Rose is the shy yet talkative type, eager to make you feel warm and fuzzy all over by remembering your name. She's a smidge shorter than me, beautiful, with elegant features. I, on the other hand, appear grimy and unkempt. My bright blue hair sits atop my head in a messy bun, with last night's black eyeliner smudged under my lash line that I'm sure my gold-rimmed glasses are highlighting. My nose ring reminds the usual stoic folk in my field that I am most definitely not taking anything seriously. And if it wasn't for the winter season forcing us to layer clothing, my tattoos would be on display.

Wait, his class next semester? Oh no. I take a small step back and lean on the wall for support.

"Very different indeed, but I'm adjusting. How about you? Will you be taking my class as well?"

Me. He's talking to me. "No." It comes out like a weak whimper and I clear my throat.

Jason smiles, and my hand instantly trembles with the desire to run my thumb over his laugh lines. I imagine his teeth scraping the delicate skin of my neck and I hold my breath.

"Good, I'd prefer to see you attend my other, more eclectic course."

I give him an awkward nod and pull Rose, dragging her, and practically sprinting away, ignoring her confused glare and excited farewell. It's a miracle that I don't trip. I'm wearing an older and ungently used prosthetic after placing an order from my favorite company. It'd be one more week before the shipment arrived. I wasn't trying to put my best foot forward, hence the constant use of my cane. After losing my right leg thirteen years ago, I was more than used to the artificial limb. I curse myself for being irresponsible and failing to always wear what I know carries me best.

"Okay," she breathes in a skeptical huff once we're far away from the drop-dead gorgeous speaker… er… professor. "You definitely know him."

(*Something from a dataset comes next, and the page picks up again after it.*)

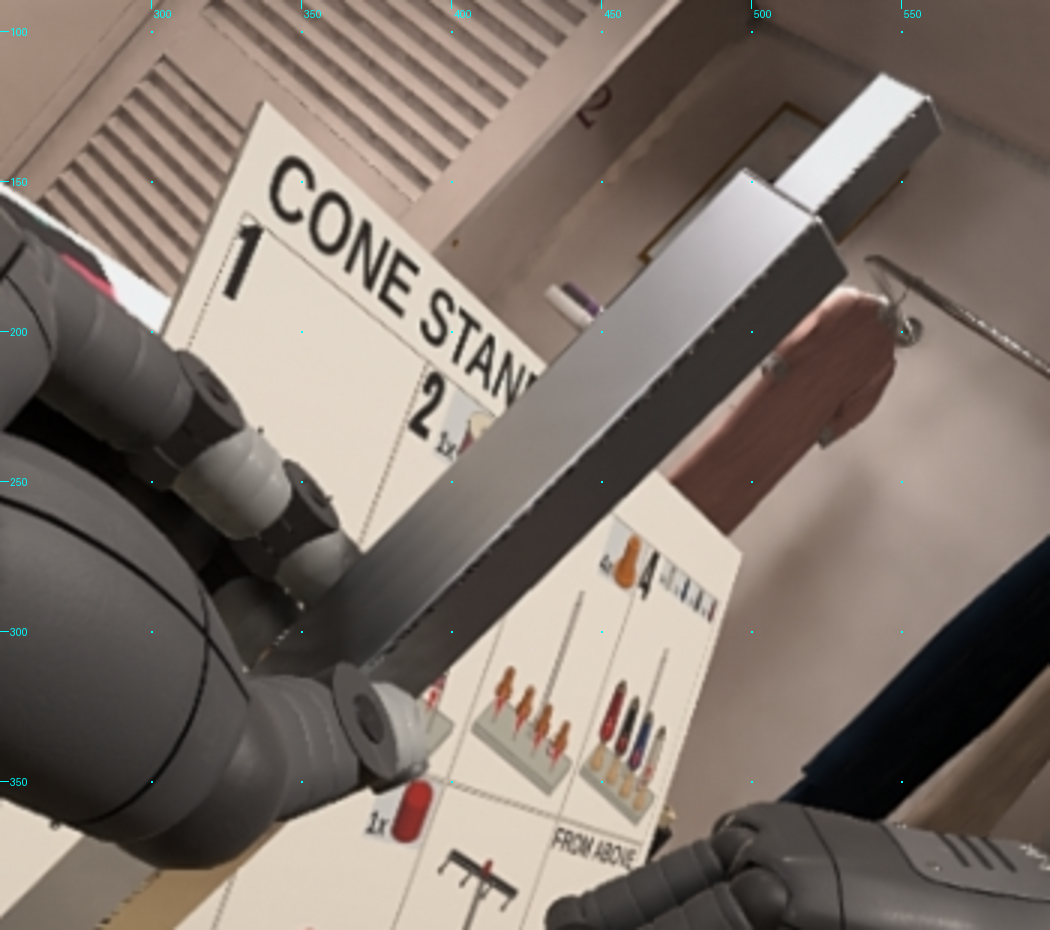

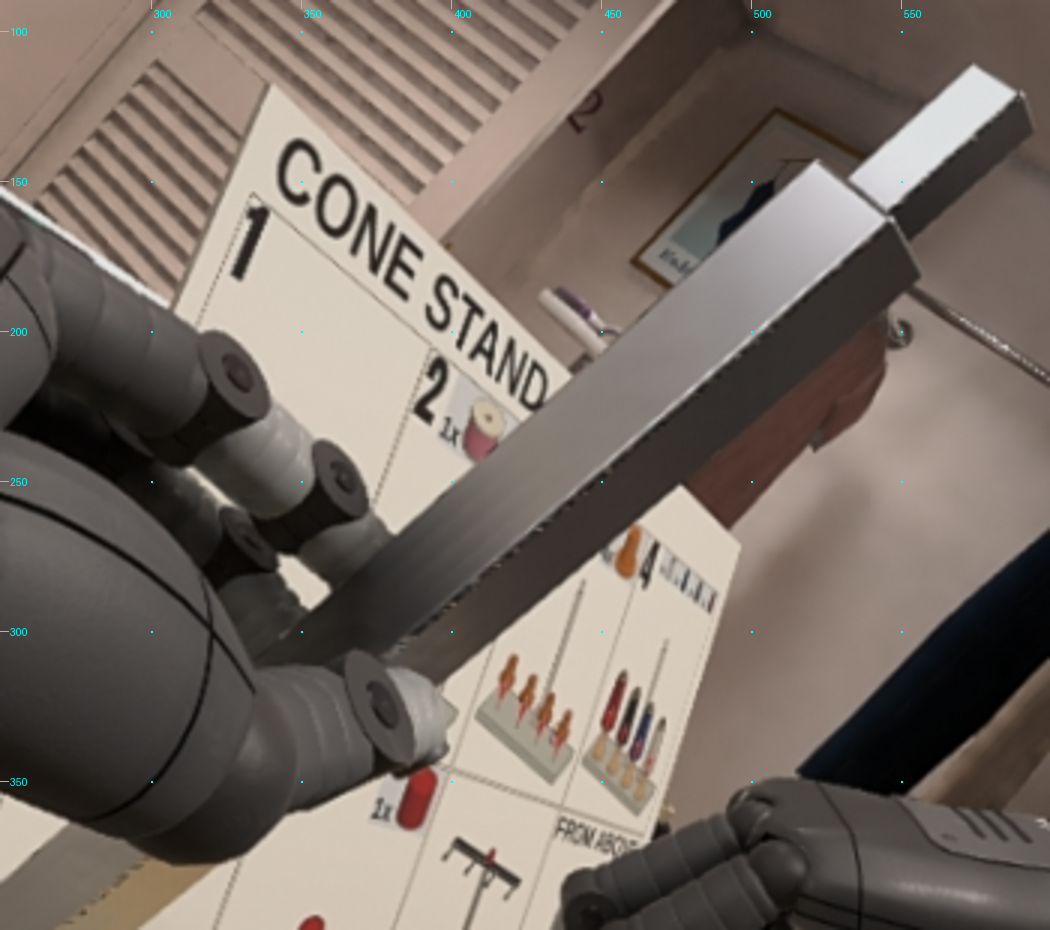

I ignore my friend. It was one thing to assume that the Shibari expert is part of the brainiac squad, invited to present a topic he's an expert on, yet he's a professor working at the university I'm attending. If I did happen to enroll in one of his classes, I'd drop it like the hottest beat in a popular song. I am not taking Jason Hodgins' class. Not after he caught me fixated on every inch of his body, committing him to paper and visibly turned on by his every move.

In fact, it'd be best if I didn't see him again. Ever.